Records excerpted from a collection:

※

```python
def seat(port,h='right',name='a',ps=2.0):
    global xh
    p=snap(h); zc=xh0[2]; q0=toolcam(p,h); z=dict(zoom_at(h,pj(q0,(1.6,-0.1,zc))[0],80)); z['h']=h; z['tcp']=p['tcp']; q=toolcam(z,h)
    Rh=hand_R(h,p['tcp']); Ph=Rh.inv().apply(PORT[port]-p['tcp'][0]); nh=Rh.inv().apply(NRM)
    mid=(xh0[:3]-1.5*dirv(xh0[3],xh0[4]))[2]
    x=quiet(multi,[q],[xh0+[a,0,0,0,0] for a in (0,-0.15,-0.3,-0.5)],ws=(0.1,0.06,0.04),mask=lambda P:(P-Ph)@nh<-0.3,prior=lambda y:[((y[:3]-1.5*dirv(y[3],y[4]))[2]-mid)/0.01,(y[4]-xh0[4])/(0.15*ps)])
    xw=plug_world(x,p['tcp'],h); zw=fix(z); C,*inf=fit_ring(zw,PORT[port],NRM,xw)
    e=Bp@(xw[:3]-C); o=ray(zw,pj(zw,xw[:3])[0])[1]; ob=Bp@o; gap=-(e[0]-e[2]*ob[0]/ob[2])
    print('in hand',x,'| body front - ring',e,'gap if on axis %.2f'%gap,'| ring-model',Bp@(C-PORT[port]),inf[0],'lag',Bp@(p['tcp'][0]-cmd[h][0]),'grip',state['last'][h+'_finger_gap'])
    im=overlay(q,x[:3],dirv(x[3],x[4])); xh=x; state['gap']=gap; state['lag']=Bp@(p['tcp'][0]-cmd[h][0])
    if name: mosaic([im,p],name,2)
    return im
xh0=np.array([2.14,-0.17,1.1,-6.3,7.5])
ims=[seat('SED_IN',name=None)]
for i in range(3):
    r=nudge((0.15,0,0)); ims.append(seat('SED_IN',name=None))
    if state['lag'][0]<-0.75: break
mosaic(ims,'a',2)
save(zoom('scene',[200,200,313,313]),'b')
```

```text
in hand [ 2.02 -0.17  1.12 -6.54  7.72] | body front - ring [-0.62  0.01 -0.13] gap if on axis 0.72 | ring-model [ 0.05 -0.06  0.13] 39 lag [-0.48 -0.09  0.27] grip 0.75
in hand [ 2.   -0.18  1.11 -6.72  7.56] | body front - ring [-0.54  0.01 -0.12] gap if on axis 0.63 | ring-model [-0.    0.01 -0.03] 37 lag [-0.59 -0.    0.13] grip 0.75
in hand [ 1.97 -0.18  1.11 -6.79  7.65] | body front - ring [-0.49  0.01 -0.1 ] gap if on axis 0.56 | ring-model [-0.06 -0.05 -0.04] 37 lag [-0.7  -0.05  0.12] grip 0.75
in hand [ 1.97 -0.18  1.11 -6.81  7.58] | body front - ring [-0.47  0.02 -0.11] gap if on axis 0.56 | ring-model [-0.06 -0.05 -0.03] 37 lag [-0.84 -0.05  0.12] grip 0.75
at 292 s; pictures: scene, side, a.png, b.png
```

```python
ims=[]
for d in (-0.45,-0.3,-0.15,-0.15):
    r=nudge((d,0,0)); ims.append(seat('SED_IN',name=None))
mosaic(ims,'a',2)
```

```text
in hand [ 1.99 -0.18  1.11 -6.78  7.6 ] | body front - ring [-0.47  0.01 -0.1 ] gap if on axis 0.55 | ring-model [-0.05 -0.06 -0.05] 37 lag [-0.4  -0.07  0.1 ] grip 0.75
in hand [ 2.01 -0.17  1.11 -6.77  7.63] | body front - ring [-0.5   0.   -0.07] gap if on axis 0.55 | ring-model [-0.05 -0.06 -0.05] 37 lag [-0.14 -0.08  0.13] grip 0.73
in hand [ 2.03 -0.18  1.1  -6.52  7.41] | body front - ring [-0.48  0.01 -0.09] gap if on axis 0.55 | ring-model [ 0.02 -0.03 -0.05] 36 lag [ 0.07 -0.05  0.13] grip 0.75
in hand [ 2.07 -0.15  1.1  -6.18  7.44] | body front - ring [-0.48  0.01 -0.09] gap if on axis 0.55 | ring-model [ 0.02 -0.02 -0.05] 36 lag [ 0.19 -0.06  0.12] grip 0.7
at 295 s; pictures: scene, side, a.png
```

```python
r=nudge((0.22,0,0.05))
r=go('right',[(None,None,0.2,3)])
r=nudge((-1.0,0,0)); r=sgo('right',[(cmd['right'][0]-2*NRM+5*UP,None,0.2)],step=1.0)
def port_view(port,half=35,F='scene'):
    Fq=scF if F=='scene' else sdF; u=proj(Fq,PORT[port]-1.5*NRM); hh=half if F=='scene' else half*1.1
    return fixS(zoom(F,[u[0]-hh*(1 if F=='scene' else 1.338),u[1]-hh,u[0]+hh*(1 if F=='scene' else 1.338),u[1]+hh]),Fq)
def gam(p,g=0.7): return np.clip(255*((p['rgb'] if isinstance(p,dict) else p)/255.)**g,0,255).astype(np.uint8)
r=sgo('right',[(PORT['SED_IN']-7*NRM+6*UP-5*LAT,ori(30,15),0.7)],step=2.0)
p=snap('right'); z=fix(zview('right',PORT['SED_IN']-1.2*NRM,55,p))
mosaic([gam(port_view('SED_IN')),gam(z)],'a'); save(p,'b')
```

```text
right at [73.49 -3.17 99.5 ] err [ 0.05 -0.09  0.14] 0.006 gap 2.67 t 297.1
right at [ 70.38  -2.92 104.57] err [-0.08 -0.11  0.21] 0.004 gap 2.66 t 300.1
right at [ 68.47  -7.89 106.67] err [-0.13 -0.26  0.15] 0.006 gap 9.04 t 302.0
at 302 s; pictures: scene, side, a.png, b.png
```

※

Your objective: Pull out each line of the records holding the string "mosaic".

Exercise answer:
    if name: mosaic([im,p],name,2)
mosaic(ims,'a',2)
mosaic(ims,'a',2)
mosaic([gam(port_view('SED_IN')),gam(z)],'a'); save(p,'b')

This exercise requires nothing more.